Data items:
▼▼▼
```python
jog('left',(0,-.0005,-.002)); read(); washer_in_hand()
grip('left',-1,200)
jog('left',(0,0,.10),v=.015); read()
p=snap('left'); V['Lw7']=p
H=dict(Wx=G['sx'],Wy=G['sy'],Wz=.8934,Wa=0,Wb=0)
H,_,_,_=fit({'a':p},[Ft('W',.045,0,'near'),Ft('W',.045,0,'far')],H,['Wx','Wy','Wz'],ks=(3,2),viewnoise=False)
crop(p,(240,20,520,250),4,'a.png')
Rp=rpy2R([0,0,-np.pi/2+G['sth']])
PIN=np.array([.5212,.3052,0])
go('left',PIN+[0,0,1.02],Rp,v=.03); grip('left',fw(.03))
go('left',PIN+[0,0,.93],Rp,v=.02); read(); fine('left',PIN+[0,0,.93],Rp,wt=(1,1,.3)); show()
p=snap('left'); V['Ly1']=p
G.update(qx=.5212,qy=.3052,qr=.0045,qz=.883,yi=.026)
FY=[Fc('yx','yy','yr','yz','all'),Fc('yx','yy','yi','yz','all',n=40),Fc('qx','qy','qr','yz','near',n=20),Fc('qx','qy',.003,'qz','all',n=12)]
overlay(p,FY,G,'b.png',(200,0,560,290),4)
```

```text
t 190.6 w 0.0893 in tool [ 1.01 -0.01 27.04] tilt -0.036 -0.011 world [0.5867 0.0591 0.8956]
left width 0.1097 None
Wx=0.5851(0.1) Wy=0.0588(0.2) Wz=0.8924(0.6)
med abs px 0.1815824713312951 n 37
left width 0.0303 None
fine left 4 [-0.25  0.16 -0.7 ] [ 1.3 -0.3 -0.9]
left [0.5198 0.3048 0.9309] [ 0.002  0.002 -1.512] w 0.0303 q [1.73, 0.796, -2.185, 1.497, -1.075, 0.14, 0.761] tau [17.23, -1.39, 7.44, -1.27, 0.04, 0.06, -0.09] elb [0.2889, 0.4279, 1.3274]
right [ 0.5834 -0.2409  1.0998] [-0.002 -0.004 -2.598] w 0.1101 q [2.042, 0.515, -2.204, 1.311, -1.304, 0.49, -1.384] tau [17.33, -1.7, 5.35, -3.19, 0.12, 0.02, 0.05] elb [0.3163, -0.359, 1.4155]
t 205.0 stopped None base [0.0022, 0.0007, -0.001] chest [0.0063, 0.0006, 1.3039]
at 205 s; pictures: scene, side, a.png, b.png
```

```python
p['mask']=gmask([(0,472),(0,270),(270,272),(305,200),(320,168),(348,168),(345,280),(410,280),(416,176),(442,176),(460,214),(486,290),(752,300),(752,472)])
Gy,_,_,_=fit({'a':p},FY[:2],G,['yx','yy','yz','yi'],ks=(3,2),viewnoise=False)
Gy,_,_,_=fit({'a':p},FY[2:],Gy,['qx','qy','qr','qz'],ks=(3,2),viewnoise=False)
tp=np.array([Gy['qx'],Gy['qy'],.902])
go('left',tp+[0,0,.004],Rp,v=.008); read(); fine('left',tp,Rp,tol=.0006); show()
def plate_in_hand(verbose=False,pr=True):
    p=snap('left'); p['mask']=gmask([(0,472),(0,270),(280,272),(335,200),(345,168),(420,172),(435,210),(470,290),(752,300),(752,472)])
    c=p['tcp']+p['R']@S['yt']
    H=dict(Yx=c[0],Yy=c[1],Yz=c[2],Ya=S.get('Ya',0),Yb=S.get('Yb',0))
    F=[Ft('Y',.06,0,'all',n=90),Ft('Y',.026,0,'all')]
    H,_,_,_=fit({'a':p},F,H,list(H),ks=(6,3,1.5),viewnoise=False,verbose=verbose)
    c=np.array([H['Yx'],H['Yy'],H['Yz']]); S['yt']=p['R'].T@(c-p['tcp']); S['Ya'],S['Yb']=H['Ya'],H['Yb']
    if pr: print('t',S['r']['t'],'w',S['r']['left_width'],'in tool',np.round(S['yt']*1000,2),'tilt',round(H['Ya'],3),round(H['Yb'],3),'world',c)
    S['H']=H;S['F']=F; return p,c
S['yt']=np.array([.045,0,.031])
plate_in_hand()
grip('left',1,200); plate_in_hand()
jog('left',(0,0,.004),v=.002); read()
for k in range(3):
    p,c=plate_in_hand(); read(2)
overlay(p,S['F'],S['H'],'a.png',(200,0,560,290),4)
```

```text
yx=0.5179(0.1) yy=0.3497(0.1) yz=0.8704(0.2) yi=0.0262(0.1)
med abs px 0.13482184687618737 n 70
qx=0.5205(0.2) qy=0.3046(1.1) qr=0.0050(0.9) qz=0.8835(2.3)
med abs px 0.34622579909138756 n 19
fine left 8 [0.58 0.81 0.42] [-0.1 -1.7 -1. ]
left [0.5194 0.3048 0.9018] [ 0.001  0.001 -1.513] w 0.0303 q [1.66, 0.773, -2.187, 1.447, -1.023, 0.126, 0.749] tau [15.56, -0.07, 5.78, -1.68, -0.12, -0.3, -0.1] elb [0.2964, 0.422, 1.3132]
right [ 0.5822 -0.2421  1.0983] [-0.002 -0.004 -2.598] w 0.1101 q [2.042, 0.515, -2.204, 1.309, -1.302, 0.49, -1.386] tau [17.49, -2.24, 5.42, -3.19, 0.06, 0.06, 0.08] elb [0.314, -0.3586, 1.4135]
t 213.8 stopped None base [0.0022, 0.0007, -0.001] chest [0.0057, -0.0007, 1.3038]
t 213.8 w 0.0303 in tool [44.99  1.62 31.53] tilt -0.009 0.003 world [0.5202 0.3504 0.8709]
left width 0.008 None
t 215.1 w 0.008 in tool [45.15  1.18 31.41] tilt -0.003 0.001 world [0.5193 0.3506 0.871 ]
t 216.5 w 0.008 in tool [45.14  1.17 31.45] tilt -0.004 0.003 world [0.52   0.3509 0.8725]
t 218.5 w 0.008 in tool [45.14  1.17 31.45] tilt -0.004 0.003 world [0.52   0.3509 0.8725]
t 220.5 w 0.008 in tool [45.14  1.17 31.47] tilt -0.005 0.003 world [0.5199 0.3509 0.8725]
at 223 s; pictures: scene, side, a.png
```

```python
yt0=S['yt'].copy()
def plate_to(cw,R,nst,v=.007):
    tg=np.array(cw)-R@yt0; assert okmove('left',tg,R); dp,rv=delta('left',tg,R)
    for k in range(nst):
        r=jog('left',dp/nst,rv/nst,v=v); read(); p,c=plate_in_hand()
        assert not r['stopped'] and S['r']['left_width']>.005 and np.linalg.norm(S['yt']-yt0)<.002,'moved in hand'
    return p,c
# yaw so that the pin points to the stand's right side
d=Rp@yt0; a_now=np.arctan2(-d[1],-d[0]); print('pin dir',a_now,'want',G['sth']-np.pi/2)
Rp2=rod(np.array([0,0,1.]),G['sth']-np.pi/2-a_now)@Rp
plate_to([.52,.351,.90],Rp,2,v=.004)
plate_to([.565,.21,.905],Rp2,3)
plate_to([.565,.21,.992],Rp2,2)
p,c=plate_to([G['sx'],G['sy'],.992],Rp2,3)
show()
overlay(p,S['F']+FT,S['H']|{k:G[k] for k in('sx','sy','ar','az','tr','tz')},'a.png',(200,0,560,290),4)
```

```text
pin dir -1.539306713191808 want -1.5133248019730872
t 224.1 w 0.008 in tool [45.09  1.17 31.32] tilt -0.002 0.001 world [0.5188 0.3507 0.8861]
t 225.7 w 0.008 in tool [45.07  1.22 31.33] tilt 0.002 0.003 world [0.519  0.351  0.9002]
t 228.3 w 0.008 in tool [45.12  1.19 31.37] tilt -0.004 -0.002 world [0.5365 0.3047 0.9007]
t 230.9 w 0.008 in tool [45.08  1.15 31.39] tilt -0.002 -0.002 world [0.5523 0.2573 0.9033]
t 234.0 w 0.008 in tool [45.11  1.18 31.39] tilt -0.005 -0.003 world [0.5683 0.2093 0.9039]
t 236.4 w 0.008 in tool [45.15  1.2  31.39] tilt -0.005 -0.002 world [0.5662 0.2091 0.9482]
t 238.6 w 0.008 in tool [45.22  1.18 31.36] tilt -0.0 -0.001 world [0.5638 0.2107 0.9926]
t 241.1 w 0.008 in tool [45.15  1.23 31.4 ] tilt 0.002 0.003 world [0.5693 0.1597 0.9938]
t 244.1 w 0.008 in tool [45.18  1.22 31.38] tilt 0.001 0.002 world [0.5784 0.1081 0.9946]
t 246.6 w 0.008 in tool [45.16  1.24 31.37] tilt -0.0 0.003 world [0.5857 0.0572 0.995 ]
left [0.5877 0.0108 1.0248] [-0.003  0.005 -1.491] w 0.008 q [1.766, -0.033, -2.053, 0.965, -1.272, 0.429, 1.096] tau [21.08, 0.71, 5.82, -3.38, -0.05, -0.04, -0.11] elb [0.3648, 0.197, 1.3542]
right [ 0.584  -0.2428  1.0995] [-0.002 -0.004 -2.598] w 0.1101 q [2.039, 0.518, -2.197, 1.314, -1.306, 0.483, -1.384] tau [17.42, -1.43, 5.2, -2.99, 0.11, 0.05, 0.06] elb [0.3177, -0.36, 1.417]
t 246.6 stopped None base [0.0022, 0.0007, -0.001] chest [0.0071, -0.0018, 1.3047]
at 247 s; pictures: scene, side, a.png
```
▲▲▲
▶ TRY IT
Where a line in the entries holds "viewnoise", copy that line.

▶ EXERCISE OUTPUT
H,_,_,_=fit({'a':p},[Ft('W',.045,0,'near'),Ft('W',.045,0,'far')],H,['Wx','Wy','Wz'],ks=(3,2),viewnoise=False)
Gy,_,_,_=fit({'a':p},FY[:2],G,['yx','yy','yz','yi'],ks=(3,2),viewnoise=False)
Gy,_,_,_=fit({'a':p},FY[2:],Gy,['qx','qy','qr','qz'],ks=(3,2),viewnoise=False)
    H,_,_,_=fit({'a':p},F,H,list(H),ks=(6,3,1.5),viewnoise=False,verbose=verbose)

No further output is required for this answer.